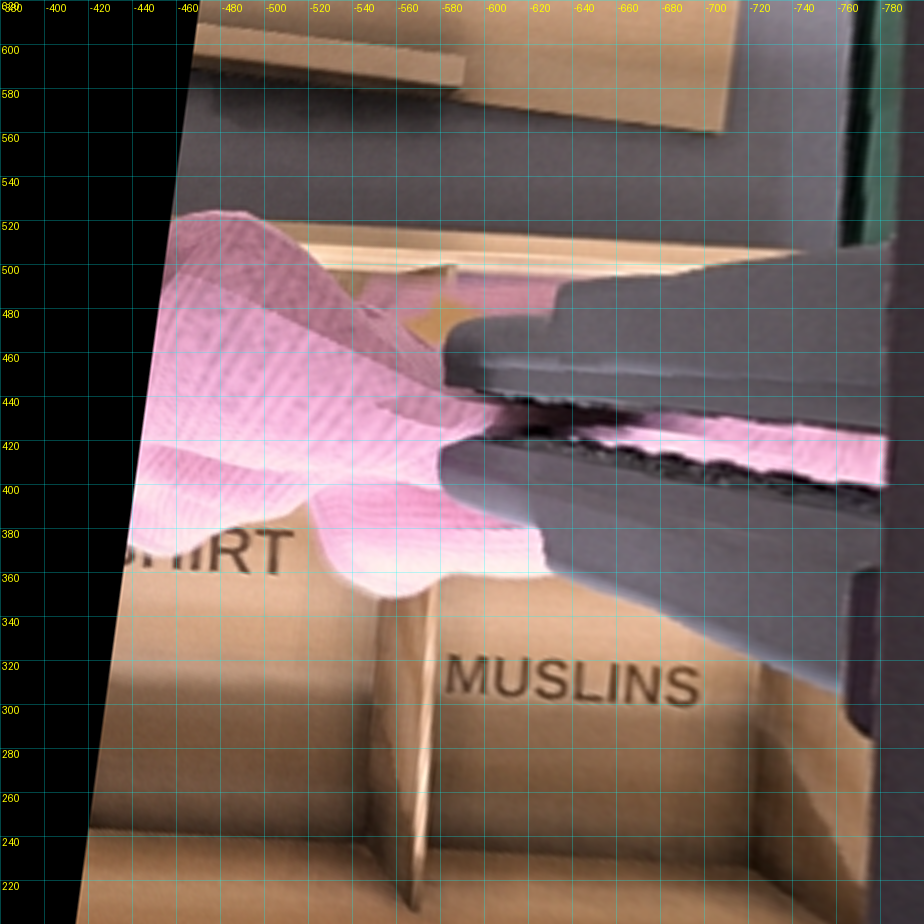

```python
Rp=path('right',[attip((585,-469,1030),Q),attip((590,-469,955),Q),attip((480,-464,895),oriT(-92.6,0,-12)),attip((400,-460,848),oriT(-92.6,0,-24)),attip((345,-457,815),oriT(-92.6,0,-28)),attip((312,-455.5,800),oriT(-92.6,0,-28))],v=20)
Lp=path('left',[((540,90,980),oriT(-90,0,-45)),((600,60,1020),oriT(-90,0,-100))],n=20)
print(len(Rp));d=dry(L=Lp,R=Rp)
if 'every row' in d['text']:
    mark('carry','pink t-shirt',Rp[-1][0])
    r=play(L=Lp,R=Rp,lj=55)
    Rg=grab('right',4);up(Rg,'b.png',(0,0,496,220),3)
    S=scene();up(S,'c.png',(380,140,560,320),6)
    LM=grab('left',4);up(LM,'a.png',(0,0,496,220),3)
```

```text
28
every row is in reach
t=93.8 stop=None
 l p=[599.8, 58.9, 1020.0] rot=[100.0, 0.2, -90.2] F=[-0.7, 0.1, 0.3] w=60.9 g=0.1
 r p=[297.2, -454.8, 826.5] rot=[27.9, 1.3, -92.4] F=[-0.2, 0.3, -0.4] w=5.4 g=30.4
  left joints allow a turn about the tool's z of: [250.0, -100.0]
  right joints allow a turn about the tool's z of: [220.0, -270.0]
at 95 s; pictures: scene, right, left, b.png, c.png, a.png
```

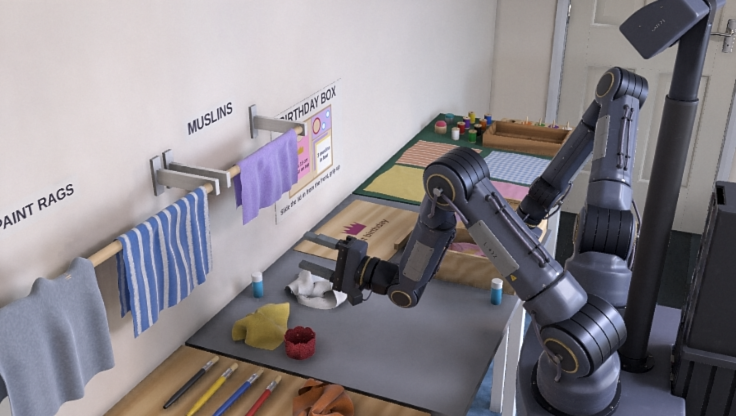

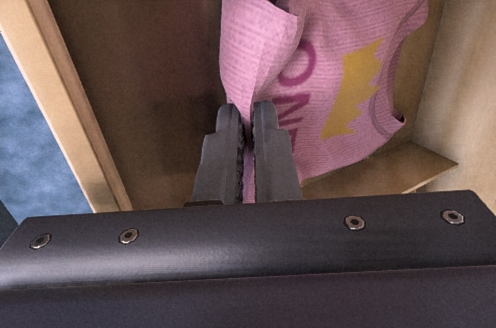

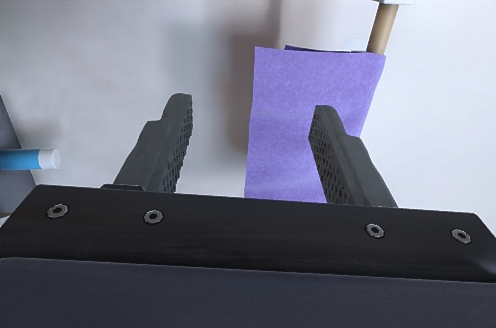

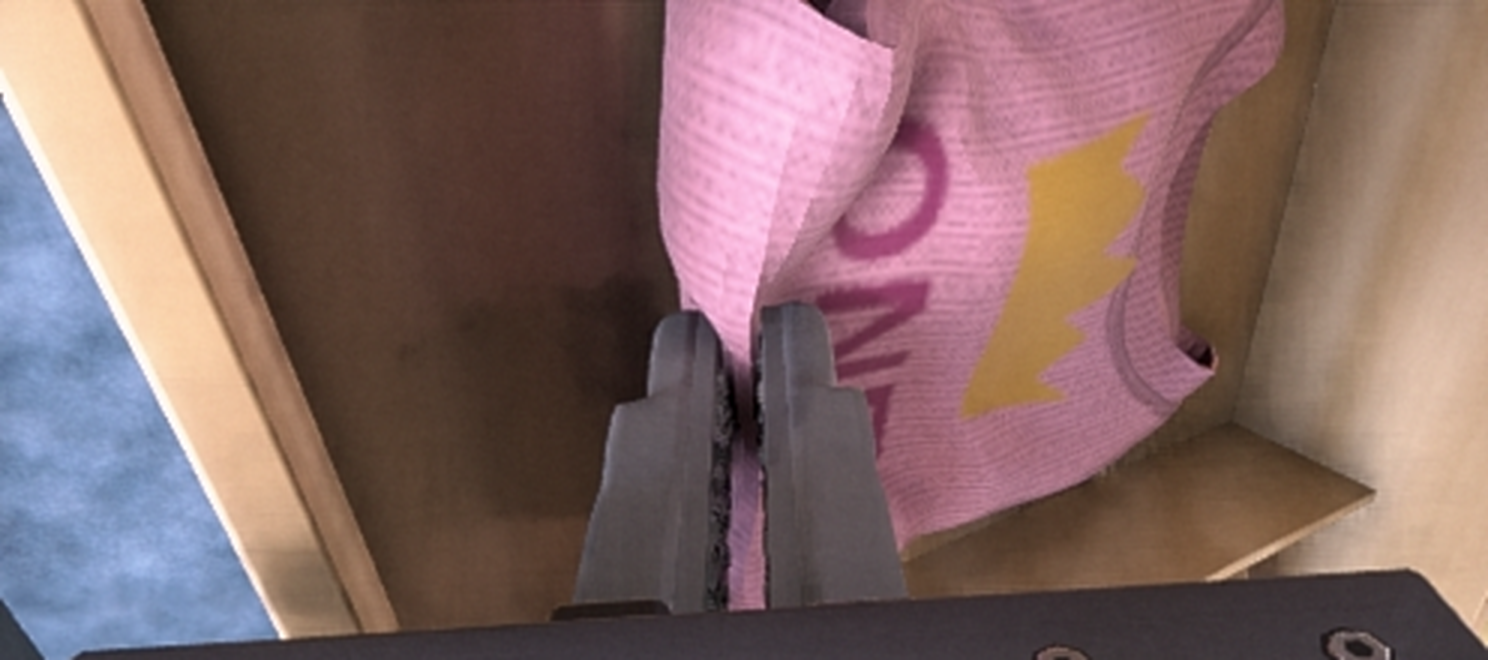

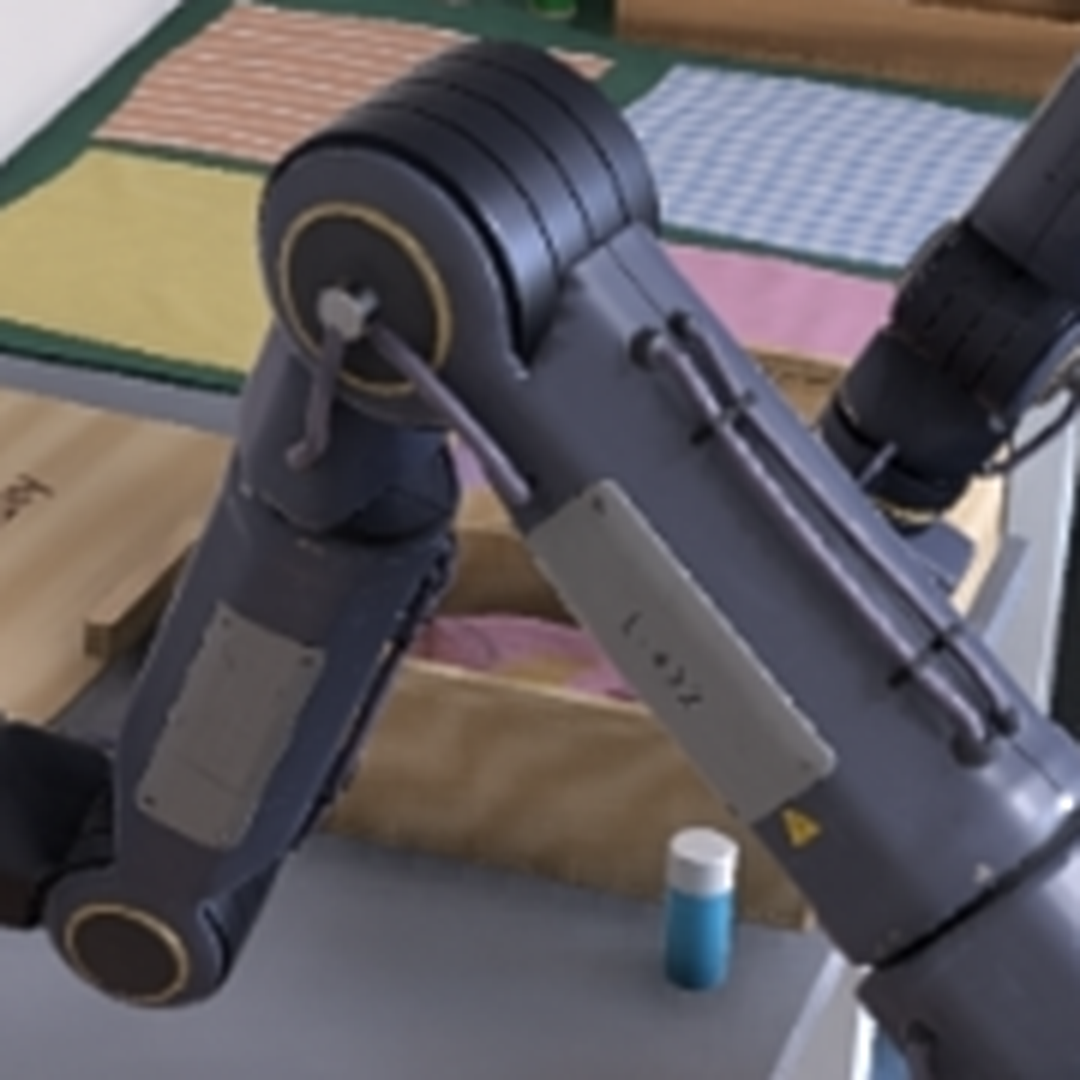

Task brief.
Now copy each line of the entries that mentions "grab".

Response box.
    Rg=grab('right',4);up(Rg,'b.png',(0,0,496,220),3)
    LM=grab('left',4);up(LM,'a.png',(0,0,496,220),3)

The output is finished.